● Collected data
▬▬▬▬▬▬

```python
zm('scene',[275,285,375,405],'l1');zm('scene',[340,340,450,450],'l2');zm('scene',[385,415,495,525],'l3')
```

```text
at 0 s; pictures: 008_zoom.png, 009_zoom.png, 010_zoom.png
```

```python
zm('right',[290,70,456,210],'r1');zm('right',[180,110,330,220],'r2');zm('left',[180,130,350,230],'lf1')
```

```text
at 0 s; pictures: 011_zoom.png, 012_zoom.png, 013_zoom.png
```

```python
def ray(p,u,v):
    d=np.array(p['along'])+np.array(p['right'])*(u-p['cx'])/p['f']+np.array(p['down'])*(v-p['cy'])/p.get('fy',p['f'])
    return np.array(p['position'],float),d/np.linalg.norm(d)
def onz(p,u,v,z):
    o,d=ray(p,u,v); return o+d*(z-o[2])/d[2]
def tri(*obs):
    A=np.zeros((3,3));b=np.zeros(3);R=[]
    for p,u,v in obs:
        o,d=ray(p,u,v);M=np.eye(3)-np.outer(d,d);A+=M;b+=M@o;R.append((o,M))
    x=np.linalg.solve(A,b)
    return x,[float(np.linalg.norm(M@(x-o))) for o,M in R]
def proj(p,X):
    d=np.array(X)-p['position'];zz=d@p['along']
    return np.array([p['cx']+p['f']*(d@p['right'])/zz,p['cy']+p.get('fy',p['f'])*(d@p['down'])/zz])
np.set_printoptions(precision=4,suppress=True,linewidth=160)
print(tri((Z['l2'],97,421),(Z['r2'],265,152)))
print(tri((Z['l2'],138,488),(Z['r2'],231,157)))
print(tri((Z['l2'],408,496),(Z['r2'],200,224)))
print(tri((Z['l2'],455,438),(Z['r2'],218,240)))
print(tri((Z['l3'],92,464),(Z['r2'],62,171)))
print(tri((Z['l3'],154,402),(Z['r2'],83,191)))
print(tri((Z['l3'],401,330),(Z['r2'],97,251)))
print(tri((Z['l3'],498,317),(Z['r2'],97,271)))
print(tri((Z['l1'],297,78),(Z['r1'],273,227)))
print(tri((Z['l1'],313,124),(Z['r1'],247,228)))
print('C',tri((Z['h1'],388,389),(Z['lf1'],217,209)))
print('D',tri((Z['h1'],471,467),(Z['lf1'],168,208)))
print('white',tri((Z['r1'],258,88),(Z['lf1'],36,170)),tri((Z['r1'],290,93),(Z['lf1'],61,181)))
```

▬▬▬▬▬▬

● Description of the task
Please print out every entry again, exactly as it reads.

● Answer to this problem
```python
zm('scene',[275,285,375,405],'l1');zm('scene',[340,340,450,450],'l2');zm('scene',[385,415,495,525],'l3')
```

```text
at 0 s; pictures: 008_zoom.png, 009_zoom.png, 010_zoom.png
```

```python
zm('right',[290,70,456,210],'r1');zm('right',[180,110,330,220],'r2');zm('left',[180,130,350,230],'lf1')
```

```text
at 0 s; pictures: 011_zoom.png, 012_zoom.png, 013_zoom.png
```

```python
def ray(p,u,v):
    d=np.array(p['along'])+np.array(p['right'])*(u-p['cx'])/p['f']+np.array(p['down'])*(v-p['cy'])/p.get('fy',p['f'])
    return np.array(p['position'],float),d/np.linalg.norm(d)
def onz(p,u,v,z):
    o,d=ray(p,u,v); return o+d*(z-o[2])/d[2]
def tri(*obs):
    A=np.zeros((3,3));b=np.zeros(3);R=[]
    for p,u,v in obs:
        o,d=ray(p,u,v);M=np.eye(3)-np.outer(d,d);A+=M;b+=M@o;R.append((o,M))
    x=np.linalg.solve(A,b)
    return x,[float(np.linalg.norm(M@(x-o))) for o,M in R]
def proj(p,X):
    d=np.array(X)-p['position'];zz=d@p['along']
    return np.array([p['cx']+p['f']*(d@p['right'])/zz,p['cy']+p.get('fy',p['f'])*(d@p['down'])/zz])
np.set_printoptions(precision=4,suppress=True,linewidth=160)
print(tri((Z['l2'],97,421),(Z['r2'],265,152)))
print(tri((Z['l2'],138,488),(Z['r2'],231,157)))
print(tri((Z['l2'],408,496),(Z['r2'],200,224)))
print(tri((Z['l2'],455,438),(Z['r2'],218,240)))
print(tri((Z['l3'],92,464),(Z['r2'],62,171)))
print(tri((Z['l3'],154,402),(Z['r2'],83,191)))
print(tri((Z['l3'],401,330),(Z['r2'],97,251)))
print(tri((Z['l3'],498,317),(Z['r2'],97,271)))
print(tri((Z['l1'],297,78),(Z['r1'],273,227)))
print(tri((Z['l1'],313,124),(Z['r1'],247,228)))
print('C',tri((Z['h1'],388,389),(Z['lf1'],217,209)))
print('D',tri((Z['h1'],471,467),(Z['lf1'],168,208)))
print('white',tri((Z['r1'],258,88),(Z['lf1'],36,170)),tri((Z['r1'],290,93),(Z['lf1'],61,181)))
```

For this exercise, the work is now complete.